Городок же с наждачным названием Геленджик был для нас, дивноморских, неким удивительным местечком, где осуществлялись все детские мечты. Там был парк с шумными и веселыми аттракционами, там, на площади, цвел куполом цирк-шапито, там, на море, были красивые скалы, называемые Парус, мимо которых ходили многопалубные лайнеры, удаляющие в сапфировую дымку неведомого и магического мира.
Поездка в Геленджик считалась подарком судьбы, и тот, кто возвращался оттуда, на время становился героем, побывавшим в новой вселенной.
Поэтому решение мамы... как будто булавкой пробила праздничный шар, где находилась моя душа. Я искренне разревелась, хотя была надежда, что слезы подвинут отца на подвиг. Тщетно! Хлебал кислые щи и улыбался мне, как Буратино Мальвине во время урока правописания.
Тогда я топнула ногой и кинулась в комнату вся в слезах и горе. И горе то было огромно и безутешно. Казалось, что весь мир покрылся черным мраком, и жить в такой дегтярной среде нет смысла. Нет смысла!
Вот умру назло всем, будете знать, твердила я с оскорбленной горячностью, не понимая, что беда моя светла и чиста, как морская утренняя пена.
И уснула незаметно для себя, и сон без сновидений смыл с души горечь обиды, и наступившее утро вернуло все на свои места: море, солнце, маму, которая простила меня, бабушку, пропахшую блинами, отца, бравого и решительного:
- Мы тут посоветовались с товарищами, - сообщил он, подмигивая, - и решили...
- Ур-р-ра! - кричала я. - В Геленджик! В Геленджик!
- Но с одним условием, - выступила мама. - Никаких морей.
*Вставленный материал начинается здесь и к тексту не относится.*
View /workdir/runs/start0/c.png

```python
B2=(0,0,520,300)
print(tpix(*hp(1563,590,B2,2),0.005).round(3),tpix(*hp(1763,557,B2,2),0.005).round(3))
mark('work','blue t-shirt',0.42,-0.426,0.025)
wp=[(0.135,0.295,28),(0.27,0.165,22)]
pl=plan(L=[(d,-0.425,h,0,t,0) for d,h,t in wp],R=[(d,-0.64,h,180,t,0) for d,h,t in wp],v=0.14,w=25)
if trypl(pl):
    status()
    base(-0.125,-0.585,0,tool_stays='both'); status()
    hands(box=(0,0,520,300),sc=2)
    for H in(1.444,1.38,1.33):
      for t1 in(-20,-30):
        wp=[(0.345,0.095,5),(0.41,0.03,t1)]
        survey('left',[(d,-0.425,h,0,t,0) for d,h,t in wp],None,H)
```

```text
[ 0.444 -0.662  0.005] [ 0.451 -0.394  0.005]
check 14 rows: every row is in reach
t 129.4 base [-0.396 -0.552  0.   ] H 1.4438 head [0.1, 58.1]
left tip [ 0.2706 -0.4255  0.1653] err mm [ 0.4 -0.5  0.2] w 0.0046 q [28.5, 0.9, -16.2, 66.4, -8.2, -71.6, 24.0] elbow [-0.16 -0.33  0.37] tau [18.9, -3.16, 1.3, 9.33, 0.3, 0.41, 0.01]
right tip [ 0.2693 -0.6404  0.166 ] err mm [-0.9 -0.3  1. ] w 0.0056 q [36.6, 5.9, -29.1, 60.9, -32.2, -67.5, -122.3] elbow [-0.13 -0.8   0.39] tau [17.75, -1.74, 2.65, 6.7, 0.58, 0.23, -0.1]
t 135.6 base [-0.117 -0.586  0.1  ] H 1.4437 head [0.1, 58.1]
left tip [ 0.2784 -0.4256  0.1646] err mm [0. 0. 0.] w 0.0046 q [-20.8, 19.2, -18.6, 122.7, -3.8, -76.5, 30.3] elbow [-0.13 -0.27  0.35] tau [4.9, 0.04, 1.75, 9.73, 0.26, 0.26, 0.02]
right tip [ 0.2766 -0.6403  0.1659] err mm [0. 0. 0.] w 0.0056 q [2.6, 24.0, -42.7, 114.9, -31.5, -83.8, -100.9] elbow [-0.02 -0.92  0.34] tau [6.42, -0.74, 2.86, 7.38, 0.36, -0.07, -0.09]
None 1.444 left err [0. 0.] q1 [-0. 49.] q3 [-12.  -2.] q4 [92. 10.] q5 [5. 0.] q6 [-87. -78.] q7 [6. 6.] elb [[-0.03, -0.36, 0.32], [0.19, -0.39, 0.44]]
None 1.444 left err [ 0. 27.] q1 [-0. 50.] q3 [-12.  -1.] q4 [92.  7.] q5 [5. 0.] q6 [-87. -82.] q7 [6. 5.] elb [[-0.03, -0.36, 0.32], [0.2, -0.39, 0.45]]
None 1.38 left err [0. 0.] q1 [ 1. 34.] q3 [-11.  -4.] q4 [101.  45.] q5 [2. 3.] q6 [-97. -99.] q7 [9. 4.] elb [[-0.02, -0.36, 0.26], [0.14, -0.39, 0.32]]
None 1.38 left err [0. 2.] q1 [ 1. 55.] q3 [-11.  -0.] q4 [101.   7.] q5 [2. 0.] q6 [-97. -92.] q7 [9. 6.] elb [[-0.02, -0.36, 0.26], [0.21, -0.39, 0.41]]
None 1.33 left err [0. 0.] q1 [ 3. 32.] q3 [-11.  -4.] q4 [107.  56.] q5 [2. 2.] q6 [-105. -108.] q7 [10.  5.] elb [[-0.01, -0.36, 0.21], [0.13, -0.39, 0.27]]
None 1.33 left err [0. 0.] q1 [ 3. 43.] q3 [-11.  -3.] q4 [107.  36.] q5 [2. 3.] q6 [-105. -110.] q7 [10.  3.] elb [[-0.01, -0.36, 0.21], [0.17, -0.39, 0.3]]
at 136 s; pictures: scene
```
Неделю!
- Пожалуйста, - я была готова на все.
- И кашу манную есть.
- Пожалуйста.
- И слушать бабушку!
- Пожалуйста!
После чего кубарем скатилась с лестницы и выпала в наш дворик, залитый утренним солнцем, как сковорода подсолнечным маслом. Я любила его. Двор состоял из разных домов и домиков, соединенных друг с другом по кругу и с одним выходом, защищенным чугунными вратами с вензелем "1888 г.". В глубине находились сараюшки и пристроечки, обожаемые местечки для нас: там мы играли в больницу, в пятнашки, в полеты на аэроплане и так далее.
Под старой абрикосиной стояла длинная лавочка, на коей сиживали с полудня до вечера бабули, после, чуть ли не всю ночь, колобродила молодежь: бренчали на гитарах, цедили местное винцо, смолили папироски и рассказывали всякие небылицы. Шестнадцатилетние девчонки и пацаны казались нам очень взрослыми, и мы ходили кругами, пытаясь обмануть время. Мамы нас гоняли от лавочки, утверждая, что мы ещё на ней насидимся.